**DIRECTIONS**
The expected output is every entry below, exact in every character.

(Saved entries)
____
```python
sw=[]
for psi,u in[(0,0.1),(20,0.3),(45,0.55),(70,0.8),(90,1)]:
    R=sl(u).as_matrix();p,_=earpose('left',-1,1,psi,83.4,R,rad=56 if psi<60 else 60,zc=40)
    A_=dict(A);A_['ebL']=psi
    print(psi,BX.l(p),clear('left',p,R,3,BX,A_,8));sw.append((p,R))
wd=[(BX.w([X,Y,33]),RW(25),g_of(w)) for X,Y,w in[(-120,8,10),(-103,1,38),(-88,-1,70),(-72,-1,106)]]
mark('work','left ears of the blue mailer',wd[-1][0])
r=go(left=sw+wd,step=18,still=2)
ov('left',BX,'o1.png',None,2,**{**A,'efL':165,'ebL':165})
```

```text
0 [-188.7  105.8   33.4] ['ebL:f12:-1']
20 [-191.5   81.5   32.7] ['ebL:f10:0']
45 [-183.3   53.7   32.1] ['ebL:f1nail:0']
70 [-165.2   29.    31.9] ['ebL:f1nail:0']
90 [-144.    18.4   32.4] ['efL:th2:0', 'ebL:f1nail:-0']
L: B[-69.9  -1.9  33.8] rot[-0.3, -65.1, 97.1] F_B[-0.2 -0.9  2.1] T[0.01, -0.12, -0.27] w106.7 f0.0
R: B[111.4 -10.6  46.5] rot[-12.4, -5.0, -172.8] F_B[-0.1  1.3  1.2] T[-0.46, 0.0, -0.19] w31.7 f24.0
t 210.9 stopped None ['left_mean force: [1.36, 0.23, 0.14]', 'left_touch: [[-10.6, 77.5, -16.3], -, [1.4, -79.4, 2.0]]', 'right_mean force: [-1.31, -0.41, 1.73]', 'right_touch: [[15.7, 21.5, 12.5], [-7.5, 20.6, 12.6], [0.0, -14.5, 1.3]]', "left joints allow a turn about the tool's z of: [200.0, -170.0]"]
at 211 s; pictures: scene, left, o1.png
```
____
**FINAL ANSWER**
```python
sw=[]
for psi,u in[(0,0.1),(20,0.3),(45,0.55),(70,0.8),(90,1)]:
    R=sl(u).as_matrix();p,_=earpose('left',-1,1,psi,83.4,R,rad=56 if psi<60 else 60,zc=40)
    A_=dict(A);A_['ebL']=psi
    print(psi,BX.l(p),clear('left',p,R,3,BX,A_,8));sw.append((p,R))
wd=[(BX.w([X,Y,33]),RW(25),g_of(w)) for X,Y,w in[(-120,8,10),(-103,1,38),(-88,-1,70),(-72,-1,106)]]
mark('work','left ears of the blue mailer',wd[-1][0])
r=go(left=sw+wd,step=18,still=2)
ov('left',BX,'o1.png',None,2,**{**A,'efL':165,'ebL':165})
```

```text
0 [-188.7  105.8   33.4] ['ebL:f12:-1']
20 [-191.5   81.5   32.7] ['ebL:f10:0']
45 [-183.3   53.7   32.1] ['ebL:f1nail:0']
70 [-165.2   29.    31.9] ['ebL:f1nail:0']
90 [-144.    18.4   32.4] ['efL:th2:0', 'ebL:f1nail:-0']
L: B[-69.9  -1.9  33.8] rot[-0.3, -65.1, 97.1] F_B[-0.2 -0.9  2.1] T[0.01, -0.12, -0.27] w106.7 f0.0
R: B[111.4 -10.6  46.5] rot[-12.4, -5.0, -172.8] F_B[-0.1  1.3  1.2] T[-0.46, 0.0, -0.19] w31.7 f24.0
t 210.9 stopped None ['left_mean force: [1.36, 0.23, 0.14]', 'left_touch: [[-10.6, 77.5, -16.3], -, [1.4, -79.4, 2.0]]', 'right_mean force: [-1.31, -0.41, 1.73]', 'right_touch: [[15.7, 21.5, 12.5], [-7.5, 20.6, 12.6], [0.0, -14.5, 1.3]]', "left joints allow a turn about the tool's z of: [200.0, -170.0]"]
at 211 s; pictures: scene, left, o1.png
```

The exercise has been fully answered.